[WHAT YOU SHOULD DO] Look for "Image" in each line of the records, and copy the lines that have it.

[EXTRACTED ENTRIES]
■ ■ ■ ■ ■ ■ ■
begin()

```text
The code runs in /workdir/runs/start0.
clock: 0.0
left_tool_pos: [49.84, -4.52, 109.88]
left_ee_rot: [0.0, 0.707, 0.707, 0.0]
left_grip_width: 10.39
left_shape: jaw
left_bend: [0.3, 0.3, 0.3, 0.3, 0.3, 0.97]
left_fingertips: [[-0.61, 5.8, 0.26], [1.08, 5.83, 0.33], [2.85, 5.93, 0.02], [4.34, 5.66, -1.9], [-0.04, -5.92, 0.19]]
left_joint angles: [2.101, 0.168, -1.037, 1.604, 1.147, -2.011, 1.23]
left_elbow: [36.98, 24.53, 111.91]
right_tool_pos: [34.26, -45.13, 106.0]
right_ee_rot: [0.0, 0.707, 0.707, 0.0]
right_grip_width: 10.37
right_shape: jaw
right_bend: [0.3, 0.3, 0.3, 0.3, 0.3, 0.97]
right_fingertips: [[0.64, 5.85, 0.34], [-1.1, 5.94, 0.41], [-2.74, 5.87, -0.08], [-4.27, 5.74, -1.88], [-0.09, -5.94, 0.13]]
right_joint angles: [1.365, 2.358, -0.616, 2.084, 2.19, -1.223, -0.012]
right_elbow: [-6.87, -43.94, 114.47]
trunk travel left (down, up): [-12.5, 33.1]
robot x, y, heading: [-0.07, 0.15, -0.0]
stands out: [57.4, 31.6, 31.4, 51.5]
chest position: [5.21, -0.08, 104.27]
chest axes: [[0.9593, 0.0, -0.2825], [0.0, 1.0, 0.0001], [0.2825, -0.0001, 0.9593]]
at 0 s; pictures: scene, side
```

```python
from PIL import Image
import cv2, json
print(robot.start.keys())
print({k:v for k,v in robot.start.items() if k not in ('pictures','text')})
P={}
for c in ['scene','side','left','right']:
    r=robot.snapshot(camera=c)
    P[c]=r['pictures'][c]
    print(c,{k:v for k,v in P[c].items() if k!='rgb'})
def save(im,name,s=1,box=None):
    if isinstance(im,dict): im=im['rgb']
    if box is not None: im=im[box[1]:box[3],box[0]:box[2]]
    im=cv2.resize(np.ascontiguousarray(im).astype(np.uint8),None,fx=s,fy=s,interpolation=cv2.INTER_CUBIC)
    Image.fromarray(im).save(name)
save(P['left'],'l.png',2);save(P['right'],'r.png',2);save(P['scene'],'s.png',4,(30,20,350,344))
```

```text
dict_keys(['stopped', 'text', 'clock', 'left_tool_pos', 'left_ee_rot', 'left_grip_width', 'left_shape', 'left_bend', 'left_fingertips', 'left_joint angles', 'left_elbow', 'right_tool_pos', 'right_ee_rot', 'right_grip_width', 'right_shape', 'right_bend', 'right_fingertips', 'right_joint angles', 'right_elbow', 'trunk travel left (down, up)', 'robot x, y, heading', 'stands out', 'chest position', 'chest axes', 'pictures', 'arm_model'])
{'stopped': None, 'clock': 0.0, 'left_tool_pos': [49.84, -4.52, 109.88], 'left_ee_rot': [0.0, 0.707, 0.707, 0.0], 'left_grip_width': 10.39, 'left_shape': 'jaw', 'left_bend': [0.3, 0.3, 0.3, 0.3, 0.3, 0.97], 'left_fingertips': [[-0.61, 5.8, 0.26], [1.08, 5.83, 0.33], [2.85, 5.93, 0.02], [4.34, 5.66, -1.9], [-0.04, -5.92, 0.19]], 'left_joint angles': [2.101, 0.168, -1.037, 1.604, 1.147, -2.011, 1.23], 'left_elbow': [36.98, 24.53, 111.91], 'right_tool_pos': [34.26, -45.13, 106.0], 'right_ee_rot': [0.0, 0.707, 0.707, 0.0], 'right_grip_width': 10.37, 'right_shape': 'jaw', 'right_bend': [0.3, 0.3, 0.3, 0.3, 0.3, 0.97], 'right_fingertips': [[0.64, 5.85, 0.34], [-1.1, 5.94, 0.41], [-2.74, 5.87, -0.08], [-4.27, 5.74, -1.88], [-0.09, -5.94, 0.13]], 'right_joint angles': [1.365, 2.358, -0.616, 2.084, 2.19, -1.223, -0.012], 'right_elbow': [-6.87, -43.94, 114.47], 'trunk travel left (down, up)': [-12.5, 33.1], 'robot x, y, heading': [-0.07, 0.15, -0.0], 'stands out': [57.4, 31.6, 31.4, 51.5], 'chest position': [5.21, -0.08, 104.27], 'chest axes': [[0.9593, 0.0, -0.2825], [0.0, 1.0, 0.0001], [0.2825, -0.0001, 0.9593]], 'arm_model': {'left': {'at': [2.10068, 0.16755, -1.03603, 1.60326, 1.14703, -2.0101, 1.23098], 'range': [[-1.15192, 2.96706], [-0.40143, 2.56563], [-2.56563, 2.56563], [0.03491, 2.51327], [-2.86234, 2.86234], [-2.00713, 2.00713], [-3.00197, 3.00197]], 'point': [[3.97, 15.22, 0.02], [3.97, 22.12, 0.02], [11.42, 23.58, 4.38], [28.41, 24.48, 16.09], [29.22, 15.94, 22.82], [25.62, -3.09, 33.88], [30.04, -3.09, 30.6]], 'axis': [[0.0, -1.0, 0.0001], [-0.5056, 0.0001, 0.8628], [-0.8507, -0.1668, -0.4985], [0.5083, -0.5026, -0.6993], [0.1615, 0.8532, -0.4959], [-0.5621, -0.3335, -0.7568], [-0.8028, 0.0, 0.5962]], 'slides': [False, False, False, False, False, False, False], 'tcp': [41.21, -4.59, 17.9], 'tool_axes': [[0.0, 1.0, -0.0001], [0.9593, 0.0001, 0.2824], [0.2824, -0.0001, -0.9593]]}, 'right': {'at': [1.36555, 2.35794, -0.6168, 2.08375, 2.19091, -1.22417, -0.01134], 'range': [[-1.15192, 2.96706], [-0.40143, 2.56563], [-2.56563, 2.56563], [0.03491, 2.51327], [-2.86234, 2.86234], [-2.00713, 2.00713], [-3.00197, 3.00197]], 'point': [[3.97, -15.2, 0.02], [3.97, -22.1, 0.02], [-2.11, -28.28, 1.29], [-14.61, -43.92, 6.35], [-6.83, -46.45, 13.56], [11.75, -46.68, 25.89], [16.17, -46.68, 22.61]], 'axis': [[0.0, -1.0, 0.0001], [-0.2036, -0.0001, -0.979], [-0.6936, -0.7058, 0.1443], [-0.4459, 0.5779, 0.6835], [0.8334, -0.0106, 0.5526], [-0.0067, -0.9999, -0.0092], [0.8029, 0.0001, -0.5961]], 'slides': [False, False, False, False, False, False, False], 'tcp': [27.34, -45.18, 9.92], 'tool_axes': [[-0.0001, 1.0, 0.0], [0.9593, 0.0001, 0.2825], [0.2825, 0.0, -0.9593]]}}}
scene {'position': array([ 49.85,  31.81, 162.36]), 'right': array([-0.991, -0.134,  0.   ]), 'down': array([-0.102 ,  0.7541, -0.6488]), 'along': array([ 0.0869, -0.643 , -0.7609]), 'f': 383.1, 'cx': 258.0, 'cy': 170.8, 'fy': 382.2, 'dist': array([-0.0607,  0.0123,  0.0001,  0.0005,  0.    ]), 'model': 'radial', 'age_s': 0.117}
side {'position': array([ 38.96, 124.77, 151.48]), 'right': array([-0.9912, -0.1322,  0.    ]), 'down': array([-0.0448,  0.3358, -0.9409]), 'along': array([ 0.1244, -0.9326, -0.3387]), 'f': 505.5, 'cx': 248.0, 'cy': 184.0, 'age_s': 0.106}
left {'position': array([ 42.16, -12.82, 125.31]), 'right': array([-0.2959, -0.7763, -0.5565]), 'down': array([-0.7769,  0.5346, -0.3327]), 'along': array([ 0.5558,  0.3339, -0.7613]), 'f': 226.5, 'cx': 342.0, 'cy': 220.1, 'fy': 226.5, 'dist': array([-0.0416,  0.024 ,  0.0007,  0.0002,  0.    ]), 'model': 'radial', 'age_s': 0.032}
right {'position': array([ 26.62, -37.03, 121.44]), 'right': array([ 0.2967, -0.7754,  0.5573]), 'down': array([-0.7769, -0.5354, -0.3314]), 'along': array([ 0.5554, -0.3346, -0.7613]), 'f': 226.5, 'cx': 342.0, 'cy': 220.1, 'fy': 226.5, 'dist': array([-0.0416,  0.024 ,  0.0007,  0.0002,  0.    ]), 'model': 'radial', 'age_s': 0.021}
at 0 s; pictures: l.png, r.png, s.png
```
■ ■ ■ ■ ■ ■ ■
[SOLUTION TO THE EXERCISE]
from PIL import Image
    Image.fromarray(im).save(name)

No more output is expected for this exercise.